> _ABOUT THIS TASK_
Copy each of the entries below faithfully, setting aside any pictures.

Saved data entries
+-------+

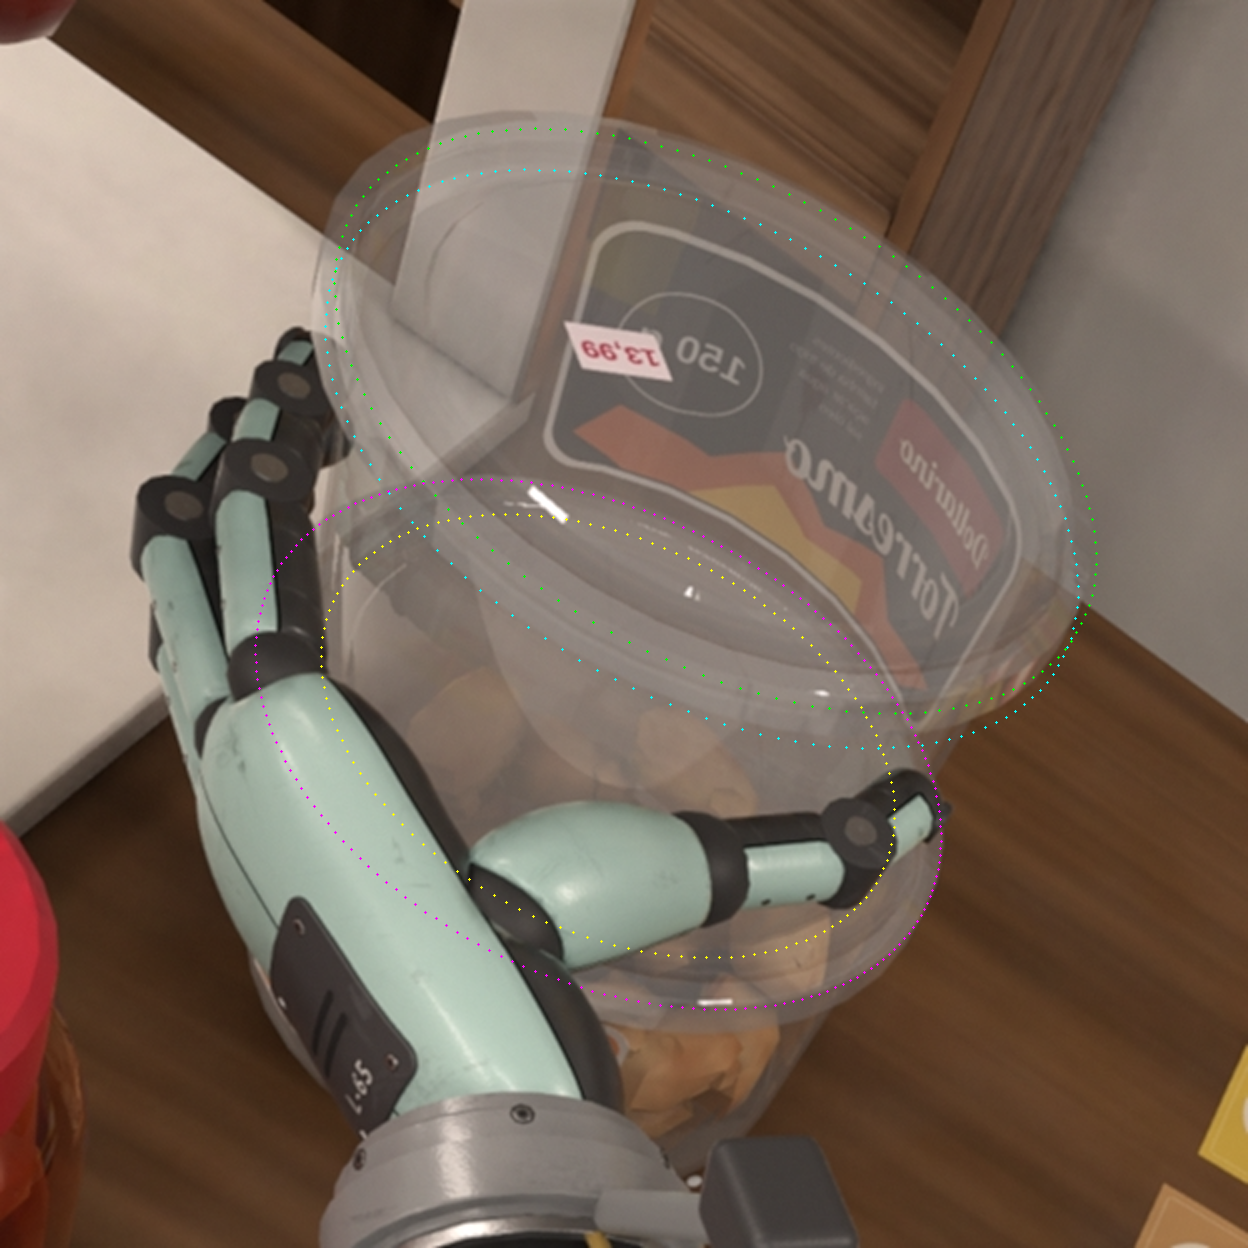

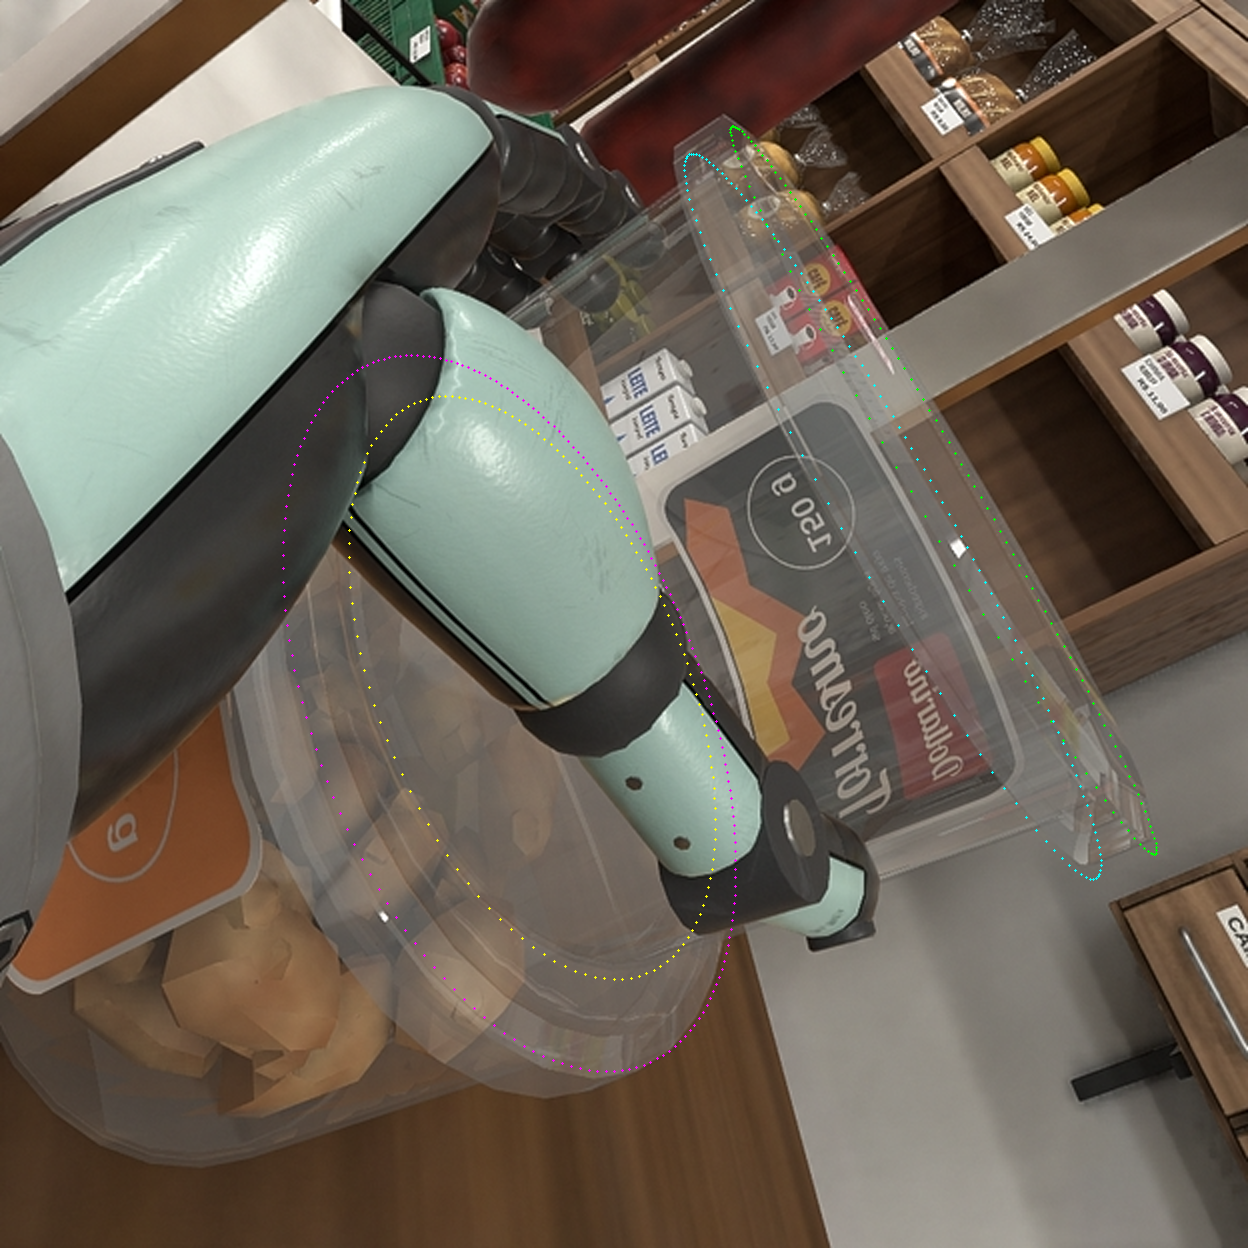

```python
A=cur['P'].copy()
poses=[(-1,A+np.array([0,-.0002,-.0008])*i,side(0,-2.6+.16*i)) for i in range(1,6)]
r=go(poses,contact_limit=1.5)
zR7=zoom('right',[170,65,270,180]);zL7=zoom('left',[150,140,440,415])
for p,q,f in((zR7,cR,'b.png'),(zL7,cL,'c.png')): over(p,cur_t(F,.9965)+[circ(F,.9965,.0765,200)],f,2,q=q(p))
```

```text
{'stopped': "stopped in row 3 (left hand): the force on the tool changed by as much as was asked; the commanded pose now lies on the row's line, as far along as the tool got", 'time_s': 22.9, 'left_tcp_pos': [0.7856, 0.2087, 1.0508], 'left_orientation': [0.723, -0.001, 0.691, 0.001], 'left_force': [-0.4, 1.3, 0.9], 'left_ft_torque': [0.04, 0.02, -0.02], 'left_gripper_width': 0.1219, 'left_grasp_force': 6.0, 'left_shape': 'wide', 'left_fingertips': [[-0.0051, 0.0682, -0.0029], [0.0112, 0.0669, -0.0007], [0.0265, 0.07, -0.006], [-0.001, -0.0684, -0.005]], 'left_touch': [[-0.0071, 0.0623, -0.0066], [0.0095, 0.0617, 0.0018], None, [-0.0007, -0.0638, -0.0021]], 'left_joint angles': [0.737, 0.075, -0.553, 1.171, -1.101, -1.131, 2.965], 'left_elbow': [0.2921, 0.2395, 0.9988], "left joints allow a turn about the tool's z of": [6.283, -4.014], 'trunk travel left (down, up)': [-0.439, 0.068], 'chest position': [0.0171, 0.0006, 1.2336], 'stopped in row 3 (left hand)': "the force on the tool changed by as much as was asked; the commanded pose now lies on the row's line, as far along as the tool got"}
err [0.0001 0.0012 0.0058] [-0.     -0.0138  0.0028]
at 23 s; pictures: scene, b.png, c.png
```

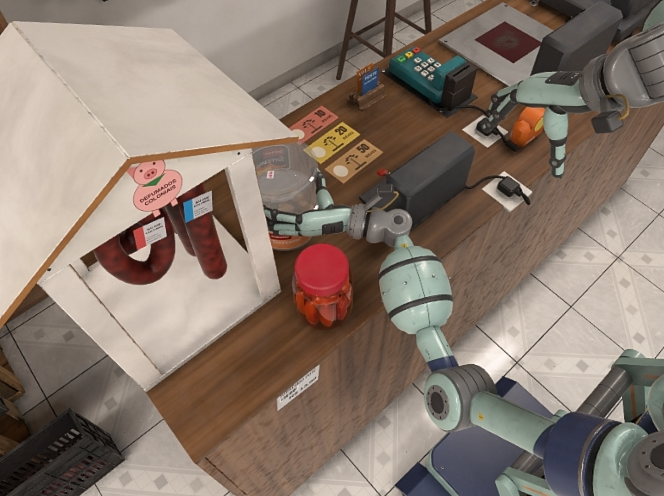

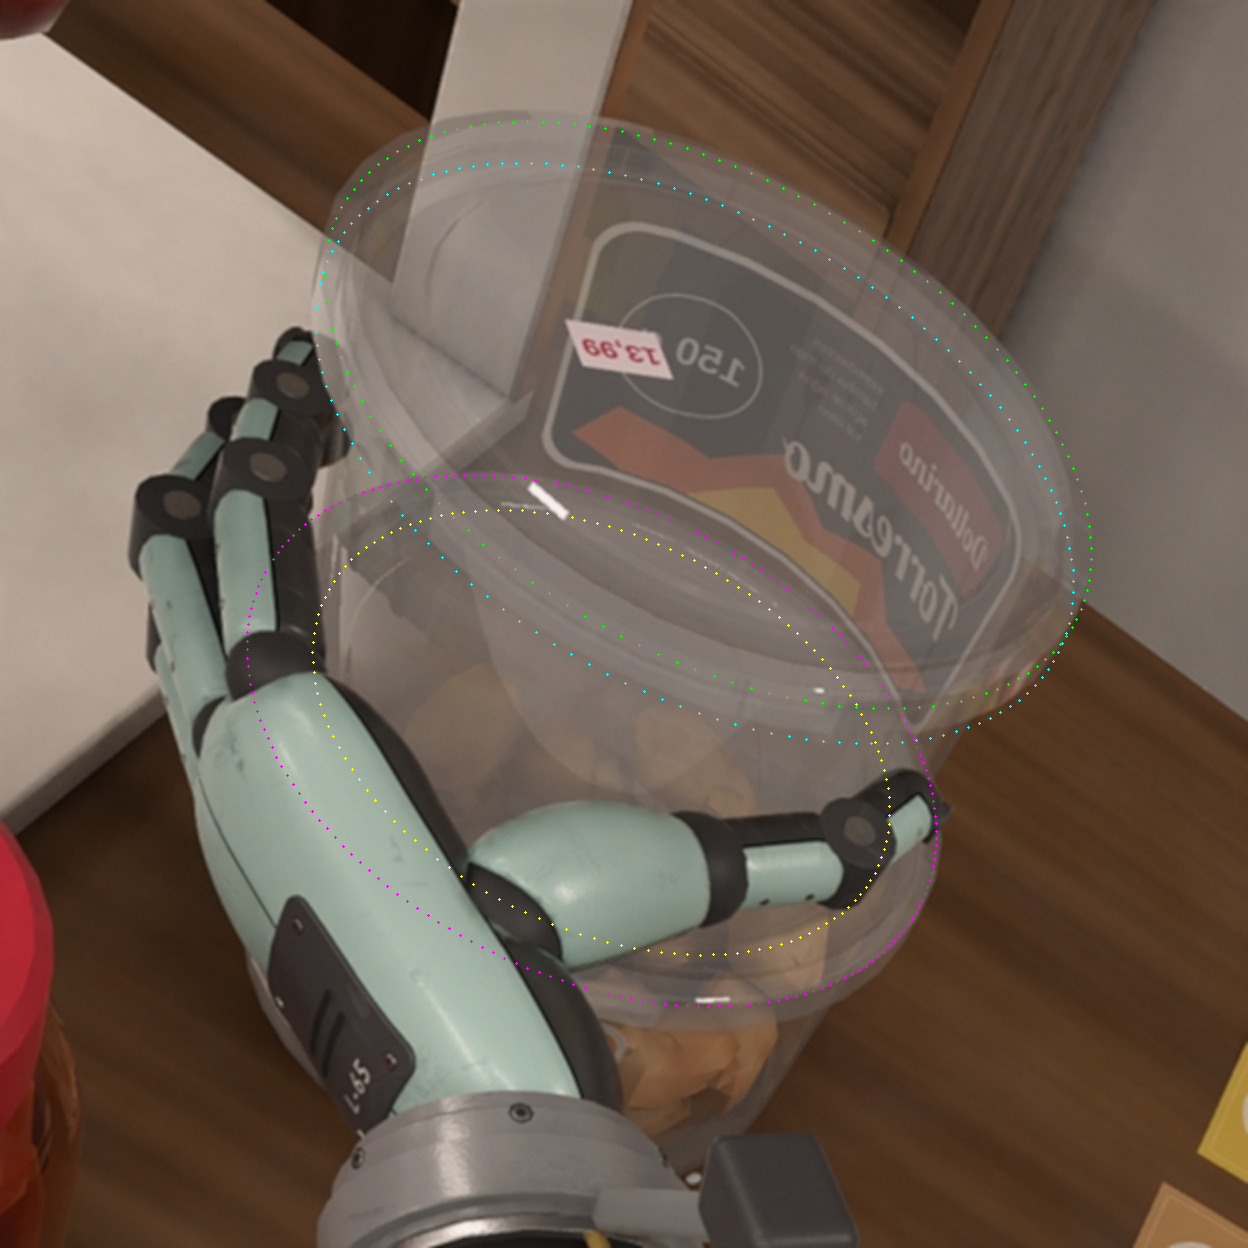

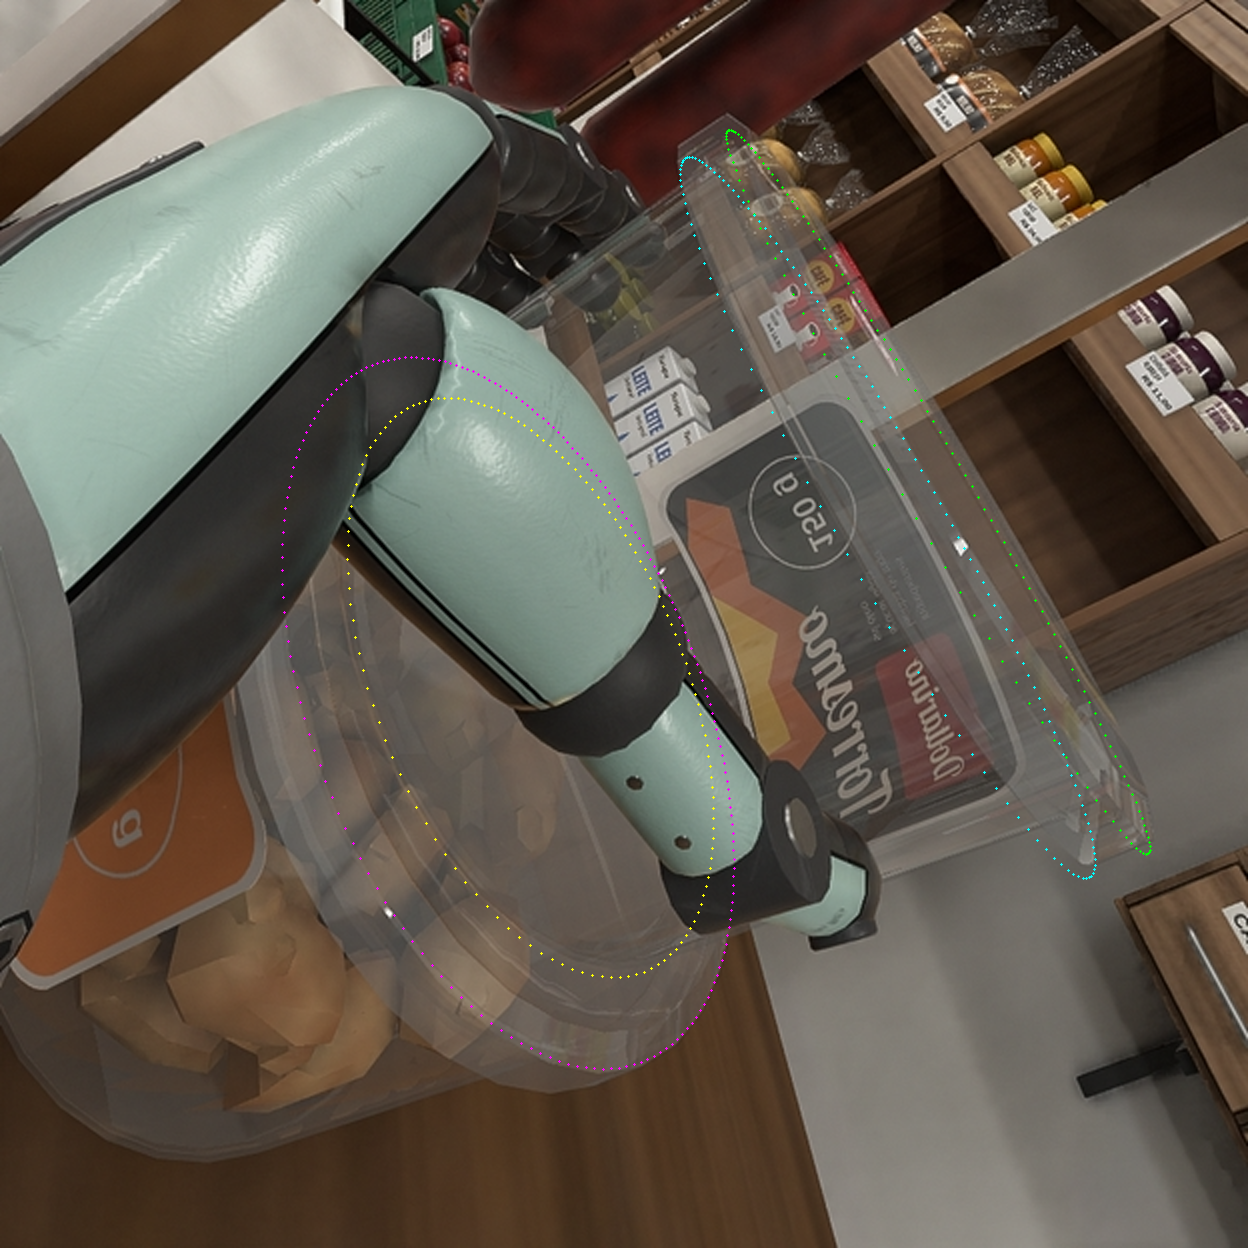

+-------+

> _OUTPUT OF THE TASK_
```python
A=cur['P'].copy()
poses=[(-1,A+np.array([0,-.0002,-.0008])*i,side(0,-2.6+.16*i)) for i in range(1,6)]
r=go(poses,contact_limit=1.5)
zR7=zoom('right',[170,65,270,180]);zL7=zoom('left',[150,140,440,415])
for p,q,f in((zR7,cR,'b.png'),(zL7,cL,'c.png')): over(p,cur_t(F,.9965)+[circ(F,.9965,.0765,200)],f,2,q=q(p))
```

```text
{'stopped': "stopped in row 3 (left hand): the force on the tool changed by as much as was asked; the commanded pose now lies on the row's line, as far along as the tool got", 'time_s': 22.9, 'left_tcp_pos': [0.7856, 0.2087, 1.0508], 'left_orientation': [0.723, -0.001, 0.691, 0.001], 'left_force': [-0.4, 1.3, 0.9], 'left_ft_torque': [0.04, 0.02, -0.02], 'left_gripper_width': 0.1219, 'left_grasp_force': 6.0, 'left_shape': 'wide', 'left_fingertips': [[-0.0051, 0.0682, -0.0029], [0.0112, 0.0669, -0.0007], [0.0265, 0.07, -0.006], [-0.001, -0.0684, -0.005]], 'left_touch': [[-0.0071, 0.0623, -0.0066], [0.0095, 0.0617, 0.0018], None, [-0.0007, -0.0638, -0.0021]], 'left_joint angles': [0.737, 0.075, -0.553, 1.171, -1.101, -1.131, 2.965], 'left_elbow': [0.2921, 0.2395, 0.9988], "left joints allow a turn about the tool's z of": [6.283, -4.014], 'trunk travel left (down, up)': [-0.439, 0.068], 'chest position': [0.0171, 0.0006, 1.2336], 'stopped in row 3 (left hand)': "the force on the tool changed by as much as was asked; the commanded pose now lies on the row's line, as far along as the tool got"}
err [0.0001 0.0012 0.0058] [-0.     -0.0138  0.0028]
at 23 s; pictures: scene, b.png, c.png
```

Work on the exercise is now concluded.